Enfin, par une nuit claire et sans lune au début de 2018, une étrange caractéristique en forme de swoosh est apparue dans l’imagerie Day/Night Band au large de la Somalie. Nous l’avons comparé avec des images des nuits d’avant et d’après. Alors que les nuages et les caractéristiques de lueur d’air ont changé, le swoosh est resté. Nous avions trouvé une mer laiteuse ! Et maintenant, nous savions comment les chercher.
Le « haha ! » Le moment qui a dévoilé tout le potentiel du Day/Night Band est arrivé en 2019. Je parcourais les images à la recherche de nuages se faisant passer pour des mers laiteuses lorsque je suis tombé sur un événement étonnant au sud de l’île de Java.

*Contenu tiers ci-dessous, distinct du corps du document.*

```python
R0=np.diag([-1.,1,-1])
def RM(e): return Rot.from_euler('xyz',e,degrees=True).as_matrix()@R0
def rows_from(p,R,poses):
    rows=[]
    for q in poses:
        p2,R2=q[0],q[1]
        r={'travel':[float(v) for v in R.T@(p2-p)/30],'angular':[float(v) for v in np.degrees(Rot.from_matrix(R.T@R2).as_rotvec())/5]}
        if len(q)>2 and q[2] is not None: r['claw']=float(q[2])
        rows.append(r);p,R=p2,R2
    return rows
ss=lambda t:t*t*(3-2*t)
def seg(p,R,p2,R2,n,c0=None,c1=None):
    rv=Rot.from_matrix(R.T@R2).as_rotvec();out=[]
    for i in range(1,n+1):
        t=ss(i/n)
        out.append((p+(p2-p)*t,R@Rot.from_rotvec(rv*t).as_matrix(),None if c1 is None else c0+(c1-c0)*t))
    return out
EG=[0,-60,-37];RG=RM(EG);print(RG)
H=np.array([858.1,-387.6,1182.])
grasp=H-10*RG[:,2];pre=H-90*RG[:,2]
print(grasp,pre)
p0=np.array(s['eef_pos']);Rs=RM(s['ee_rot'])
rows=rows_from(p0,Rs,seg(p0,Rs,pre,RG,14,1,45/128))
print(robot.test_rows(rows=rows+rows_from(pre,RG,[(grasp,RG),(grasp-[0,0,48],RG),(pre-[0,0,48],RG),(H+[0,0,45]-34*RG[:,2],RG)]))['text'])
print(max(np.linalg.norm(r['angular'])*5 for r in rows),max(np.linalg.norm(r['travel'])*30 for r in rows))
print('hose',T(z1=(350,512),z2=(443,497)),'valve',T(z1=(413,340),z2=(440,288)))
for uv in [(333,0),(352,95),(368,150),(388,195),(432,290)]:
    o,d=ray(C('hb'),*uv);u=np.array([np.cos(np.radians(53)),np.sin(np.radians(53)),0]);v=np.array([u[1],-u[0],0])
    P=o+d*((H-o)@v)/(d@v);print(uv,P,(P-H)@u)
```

Je regardais un énorme tourbillon d’océan rougeoyant qui s’étendait sur plus de 40 000 milles carrés (100 000 km carrés) – à peu près la taille du Kentucky. Les images des nouveaux capteurs ont fourni un niveau de détail et de clarté que je n’avais pas imaginé possible. J’ai regardé avec étonnement la lueur dériver lentement et se métamorphoser avec les courants océaniques.
Nous avons beaucoup appris de ce cas de bassin versant : comment les mers laiteuses sont liées à la température de surface de la mer, à la biomasse et aux courants – des indices importants pour comprendre leur formation. Quant au nombre estimé de bactéries impliquées ? Environ 100 milliards de milliards de cellules – près du nombre total estimé d’étoiles dans l’univers observable!
L’avenir est prometteur
Par rapport à l’ancienne technologie, regarder les images Day/Night Band revient à mettre des lunettes pour la première fois. Mes collègues et moi avons analysé des milliers d’images prises depuis 2013, et nous avons découvert jusqu’à présent 12 mers laiteuses. La plupart se sont produits dans les mêmes eaux où les marins les signalent depuis des siècles.
La révélation la plus pratique est peut-être combien de temps une mer laiteuse peut durer. Alors que certains ne durent que quelques jours, celui près de Java a duré plus d’un mois. Cela signifie qu’il est possible de déployer des vaisseaux de recherche sur ces événements distants pendant qu’ils se produisent. Cela permettrait aux scientifiques de les mesurer de manière à révéler leur composition complète, comment ils se forment, pourquoi ils sont si rares et quelle est leur importance écologique dans la nature.
Si, comme le capitaine Kingman, je me retrouve un jour debout sur le pont d’un navire, projetant une ombre vers les cieux, je plonge !
Article de Steven D. Miller, professeur de sciences de l’atmosphère, Université d’État du Colorado
Cet article est republié de La conversation sous licence Creative Commons. Lis le article original.